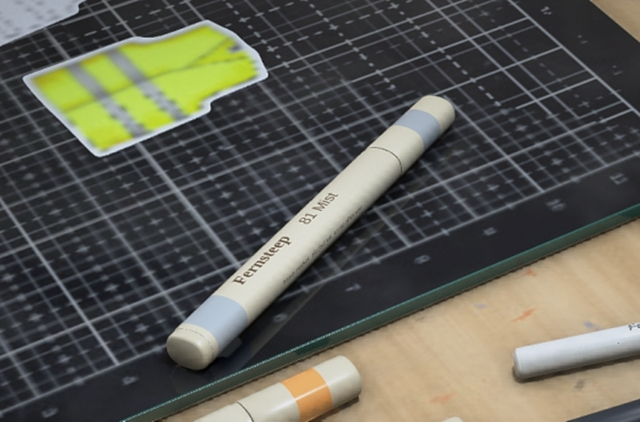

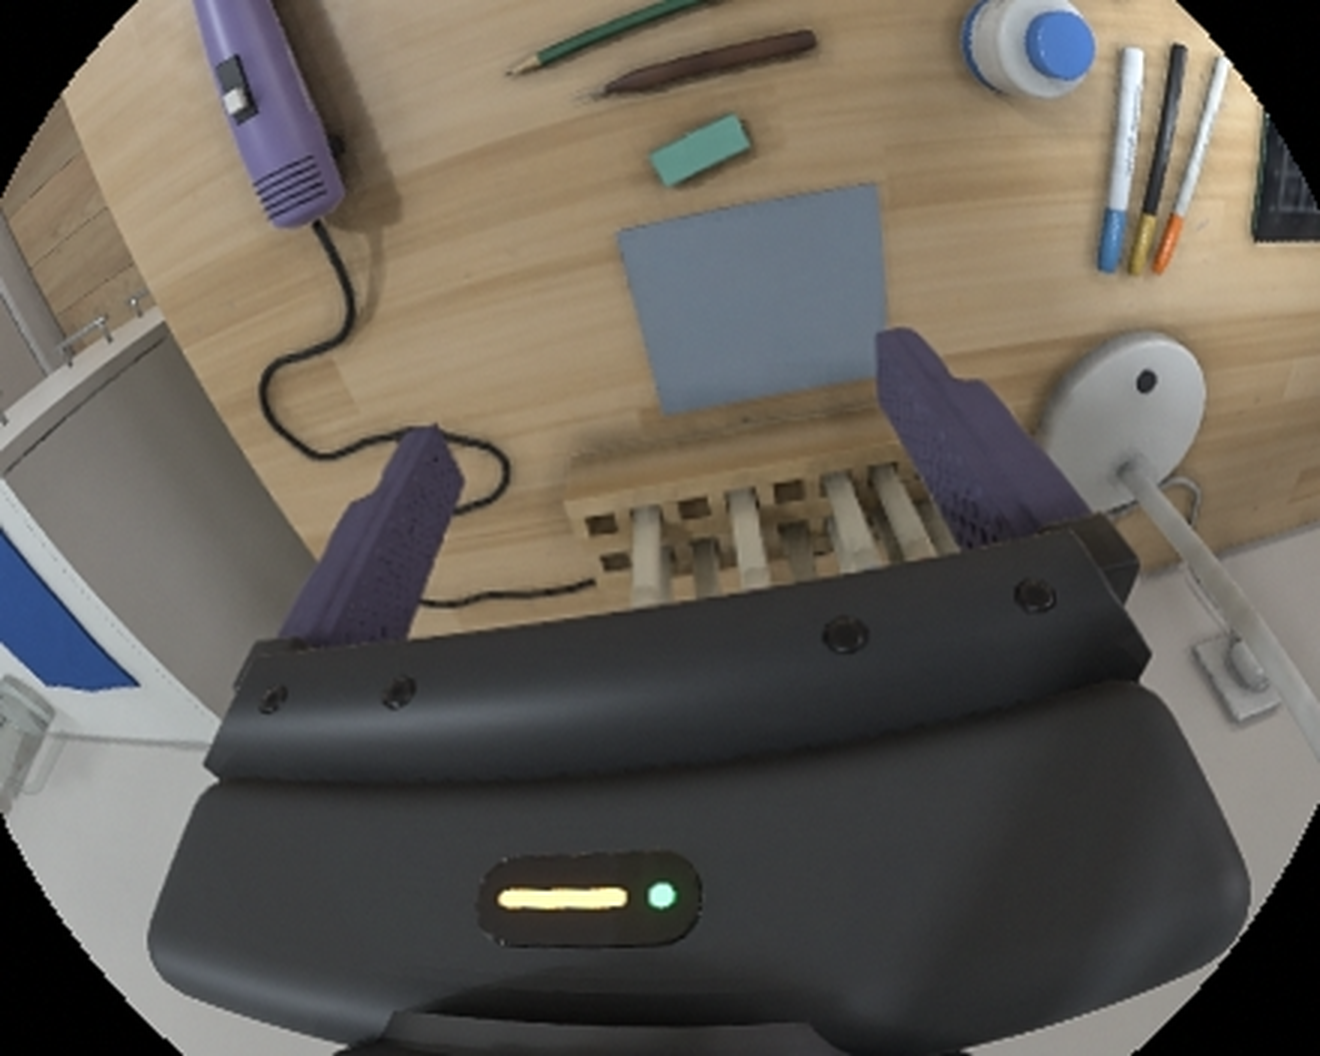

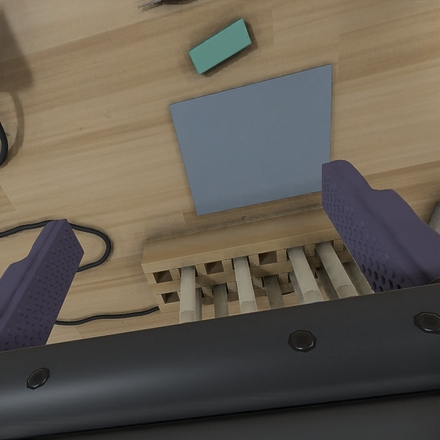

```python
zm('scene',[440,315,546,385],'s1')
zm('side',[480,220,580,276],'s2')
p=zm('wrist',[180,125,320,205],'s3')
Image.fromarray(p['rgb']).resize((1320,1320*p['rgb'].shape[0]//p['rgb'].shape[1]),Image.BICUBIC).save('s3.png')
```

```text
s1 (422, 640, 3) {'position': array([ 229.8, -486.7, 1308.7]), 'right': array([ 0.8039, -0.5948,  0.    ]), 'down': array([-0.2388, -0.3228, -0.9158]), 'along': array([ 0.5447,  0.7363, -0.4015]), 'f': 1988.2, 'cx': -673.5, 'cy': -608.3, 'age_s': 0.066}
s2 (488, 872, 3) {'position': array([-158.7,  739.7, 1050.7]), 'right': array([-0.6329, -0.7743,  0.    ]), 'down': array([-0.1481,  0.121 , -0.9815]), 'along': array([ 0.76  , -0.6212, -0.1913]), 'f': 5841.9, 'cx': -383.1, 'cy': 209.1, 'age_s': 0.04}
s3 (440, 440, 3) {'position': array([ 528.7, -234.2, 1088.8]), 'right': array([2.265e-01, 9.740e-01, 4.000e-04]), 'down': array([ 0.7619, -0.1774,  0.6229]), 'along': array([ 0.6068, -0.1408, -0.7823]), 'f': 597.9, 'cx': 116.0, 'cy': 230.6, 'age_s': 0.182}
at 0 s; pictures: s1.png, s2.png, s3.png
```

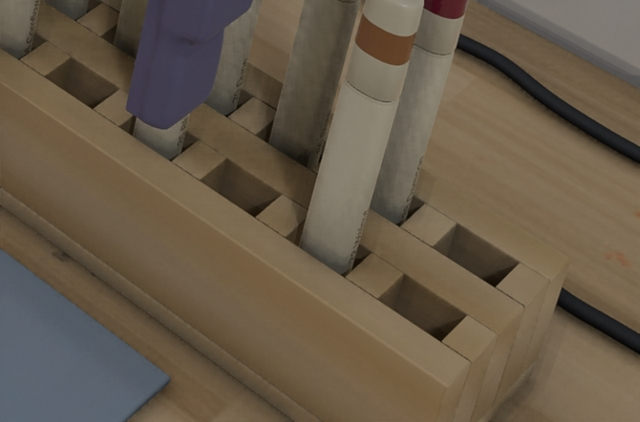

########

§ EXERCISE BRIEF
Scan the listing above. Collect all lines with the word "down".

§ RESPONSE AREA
s1 (422, 640, 3) {'position': array([ 229.8, -486.7, 1308.7]), 'right': array([ 0.8039, -0.5948,  0.    ]), 'down': array([-0.2388, -0.3228, -0.9158]), 'along': array([ 0.5447,  0.7363, -0.4015]), 'f': 1988.2, 'cx': -673.5, 'cy': -608.3, 'age_s': 0.066}
s2 (488, 872, 3) {'position': array([-158.7,  739.7, 1050.7]), 'right': array([-0.6329, -0.7743,  0.    ]), 'down': array([-0.1481,  0.121 , -0.9815]), 'along': array([ 0.76  , -0.6212, -0.1913]), 'f': 5841.9, 'cx': -383.1, 'cy': 209.1, 'age_s': 0.04}
s3 (440, 440, 3) {'position': array([ 528.7, -234.2, 1088.8]), 'right': array([2.265e-01, 9.740e-01, 4.000e-04]), 'down': array([ 0.7619, -0.1774,  0.6229]), 'along': array([ 0.6068, -0.1408, -0.7823]), 'f': 597.9, 'cx': 116.0, 'cy': 230.6, 'age_s': 0.182}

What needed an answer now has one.